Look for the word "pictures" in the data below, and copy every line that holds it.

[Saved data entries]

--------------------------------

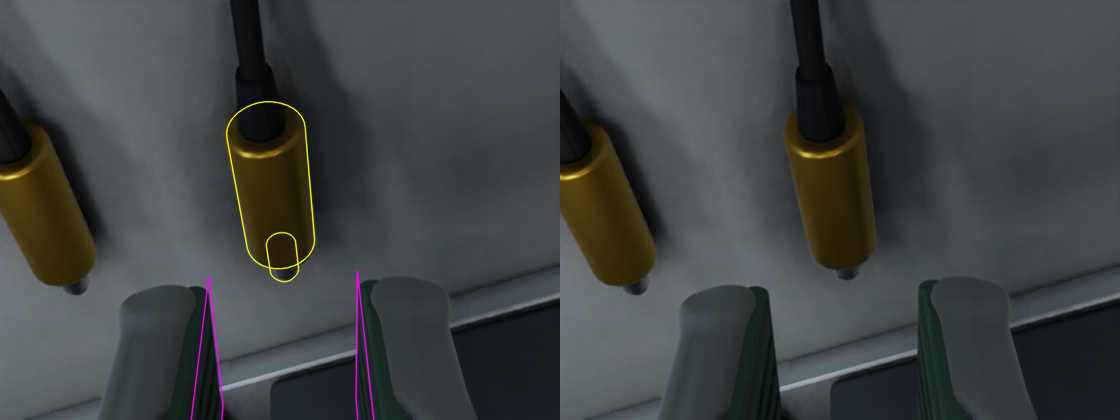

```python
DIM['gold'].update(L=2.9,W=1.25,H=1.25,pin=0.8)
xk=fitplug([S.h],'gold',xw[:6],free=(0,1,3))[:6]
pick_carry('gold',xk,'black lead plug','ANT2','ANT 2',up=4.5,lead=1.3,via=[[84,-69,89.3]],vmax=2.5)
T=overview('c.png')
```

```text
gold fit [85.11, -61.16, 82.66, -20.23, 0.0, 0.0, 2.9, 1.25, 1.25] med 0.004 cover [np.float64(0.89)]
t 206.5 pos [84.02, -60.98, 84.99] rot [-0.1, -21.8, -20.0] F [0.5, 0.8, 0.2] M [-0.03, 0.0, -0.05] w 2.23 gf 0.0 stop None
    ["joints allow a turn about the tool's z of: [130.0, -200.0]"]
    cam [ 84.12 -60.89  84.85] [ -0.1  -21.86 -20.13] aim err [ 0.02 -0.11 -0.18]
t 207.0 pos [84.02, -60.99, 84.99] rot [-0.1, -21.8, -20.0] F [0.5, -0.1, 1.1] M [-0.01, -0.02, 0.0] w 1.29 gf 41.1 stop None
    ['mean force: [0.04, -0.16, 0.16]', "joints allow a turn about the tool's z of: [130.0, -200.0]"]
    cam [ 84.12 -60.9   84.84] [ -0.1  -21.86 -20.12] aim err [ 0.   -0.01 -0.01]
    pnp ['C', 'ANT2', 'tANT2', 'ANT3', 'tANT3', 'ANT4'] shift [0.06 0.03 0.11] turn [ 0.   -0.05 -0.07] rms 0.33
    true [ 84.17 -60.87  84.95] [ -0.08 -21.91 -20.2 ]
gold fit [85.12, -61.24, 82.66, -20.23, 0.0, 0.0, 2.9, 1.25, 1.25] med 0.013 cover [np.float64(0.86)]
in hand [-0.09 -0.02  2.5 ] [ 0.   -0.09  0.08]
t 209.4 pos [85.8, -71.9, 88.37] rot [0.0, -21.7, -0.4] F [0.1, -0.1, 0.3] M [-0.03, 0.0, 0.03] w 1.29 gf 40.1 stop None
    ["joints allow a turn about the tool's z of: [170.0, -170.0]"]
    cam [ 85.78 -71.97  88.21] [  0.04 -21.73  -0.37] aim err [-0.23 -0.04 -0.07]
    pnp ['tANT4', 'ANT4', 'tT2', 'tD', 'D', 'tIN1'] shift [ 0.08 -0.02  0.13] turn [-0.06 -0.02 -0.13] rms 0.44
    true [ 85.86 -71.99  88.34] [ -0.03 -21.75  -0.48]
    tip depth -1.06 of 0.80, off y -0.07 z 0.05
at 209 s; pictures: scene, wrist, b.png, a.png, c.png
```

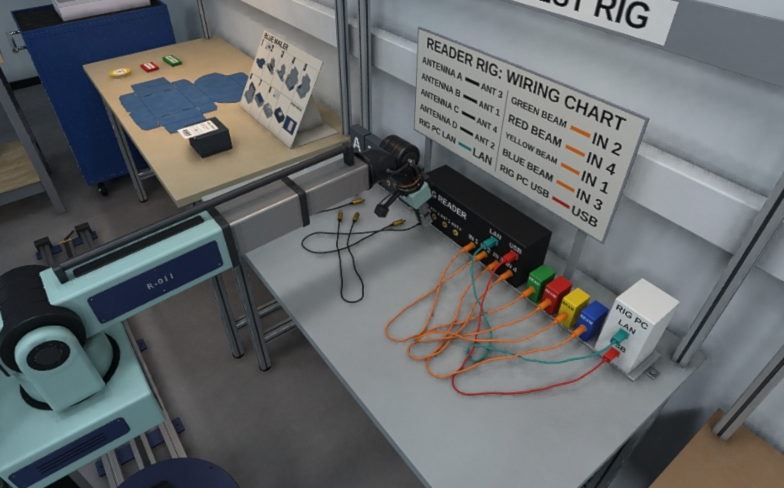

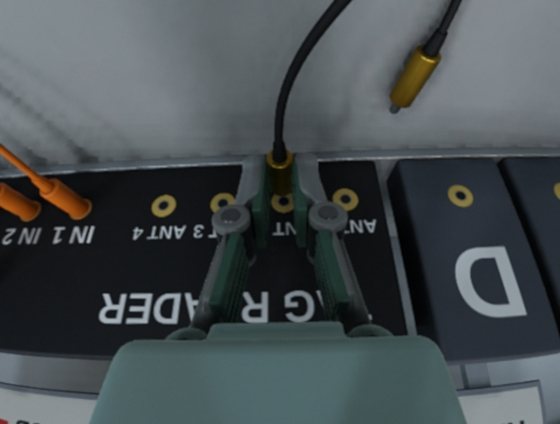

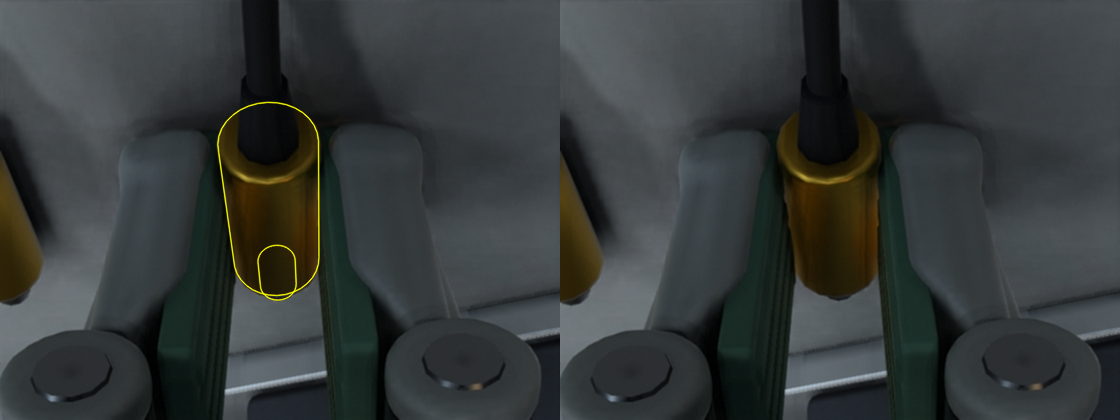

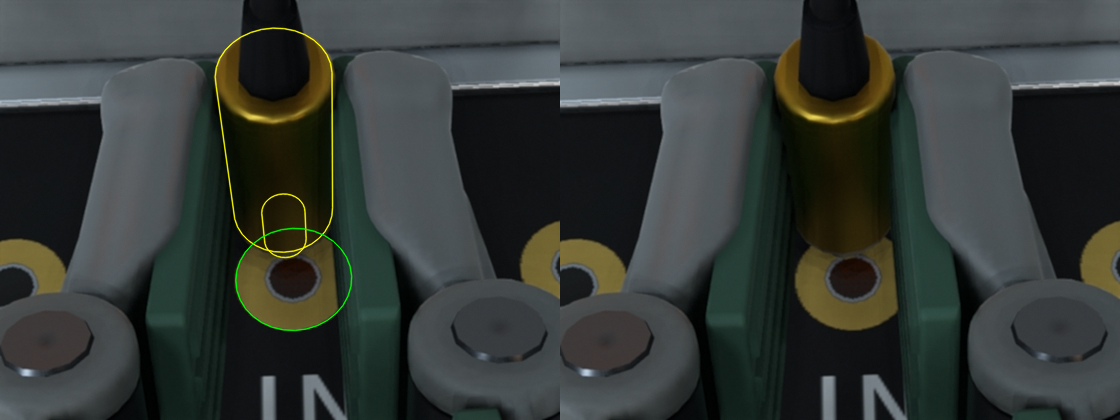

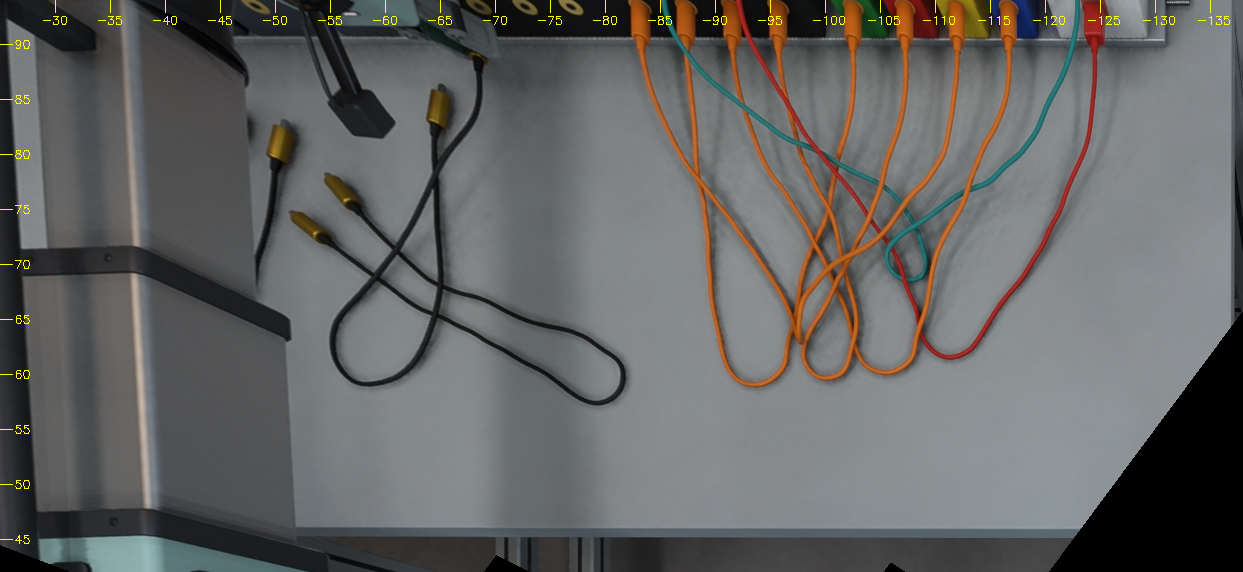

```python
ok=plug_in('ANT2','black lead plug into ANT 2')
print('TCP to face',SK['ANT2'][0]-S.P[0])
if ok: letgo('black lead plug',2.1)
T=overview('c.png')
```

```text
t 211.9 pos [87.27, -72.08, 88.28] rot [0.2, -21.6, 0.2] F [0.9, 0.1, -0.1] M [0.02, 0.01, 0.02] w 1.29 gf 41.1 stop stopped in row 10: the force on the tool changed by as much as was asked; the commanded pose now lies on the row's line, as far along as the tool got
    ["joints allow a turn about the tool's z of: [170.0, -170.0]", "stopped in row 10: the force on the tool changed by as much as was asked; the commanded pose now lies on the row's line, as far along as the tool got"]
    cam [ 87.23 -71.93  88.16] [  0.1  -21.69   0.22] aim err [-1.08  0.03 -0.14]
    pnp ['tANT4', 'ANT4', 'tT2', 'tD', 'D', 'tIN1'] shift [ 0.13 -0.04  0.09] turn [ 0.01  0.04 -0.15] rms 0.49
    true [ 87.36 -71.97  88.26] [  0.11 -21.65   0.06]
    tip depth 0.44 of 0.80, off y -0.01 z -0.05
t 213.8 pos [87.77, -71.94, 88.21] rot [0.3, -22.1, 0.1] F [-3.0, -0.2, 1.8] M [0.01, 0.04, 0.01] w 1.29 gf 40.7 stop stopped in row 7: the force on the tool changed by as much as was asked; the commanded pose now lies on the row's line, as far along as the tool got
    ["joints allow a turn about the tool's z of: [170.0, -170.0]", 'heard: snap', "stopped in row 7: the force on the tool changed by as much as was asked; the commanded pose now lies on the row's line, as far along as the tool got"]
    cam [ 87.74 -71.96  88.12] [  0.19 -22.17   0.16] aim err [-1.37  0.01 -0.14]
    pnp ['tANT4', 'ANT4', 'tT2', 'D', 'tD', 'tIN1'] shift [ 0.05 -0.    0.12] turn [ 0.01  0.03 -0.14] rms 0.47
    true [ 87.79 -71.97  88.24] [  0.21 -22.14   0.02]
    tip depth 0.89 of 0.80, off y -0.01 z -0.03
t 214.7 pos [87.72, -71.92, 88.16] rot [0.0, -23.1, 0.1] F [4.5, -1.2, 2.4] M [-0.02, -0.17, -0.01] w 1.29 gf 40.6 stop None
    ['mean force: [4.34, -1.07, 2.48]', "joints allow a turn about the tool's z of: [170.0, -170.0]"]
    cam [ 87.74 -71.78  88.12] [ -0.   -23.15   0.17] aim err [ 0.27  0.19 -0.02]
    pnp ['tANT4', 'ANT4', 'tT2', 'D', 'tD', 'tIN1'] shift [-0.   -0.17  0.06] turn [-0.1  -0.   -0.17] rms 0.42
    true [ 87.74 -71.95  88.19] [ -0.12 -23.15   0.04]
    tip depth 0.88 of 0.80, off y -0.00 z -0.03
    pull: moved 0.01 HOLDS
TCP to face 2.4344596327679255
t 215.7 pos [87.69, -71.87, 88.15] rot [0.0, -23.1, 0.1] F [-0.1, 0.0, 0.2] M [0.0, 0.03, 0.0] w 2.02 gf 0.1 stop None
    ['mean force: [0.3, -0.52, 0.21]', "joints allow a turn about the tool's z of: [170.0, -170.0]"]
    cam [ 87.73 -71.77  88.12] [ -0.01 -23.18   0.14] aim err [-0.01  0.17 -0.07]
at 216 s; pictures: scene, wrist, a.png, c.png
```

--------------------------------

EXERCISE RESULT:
at 209 s; pictures: scene, wrist, b.png, a.png, c.png
at 216 s; pictures: scene, wrist, a.png, c.png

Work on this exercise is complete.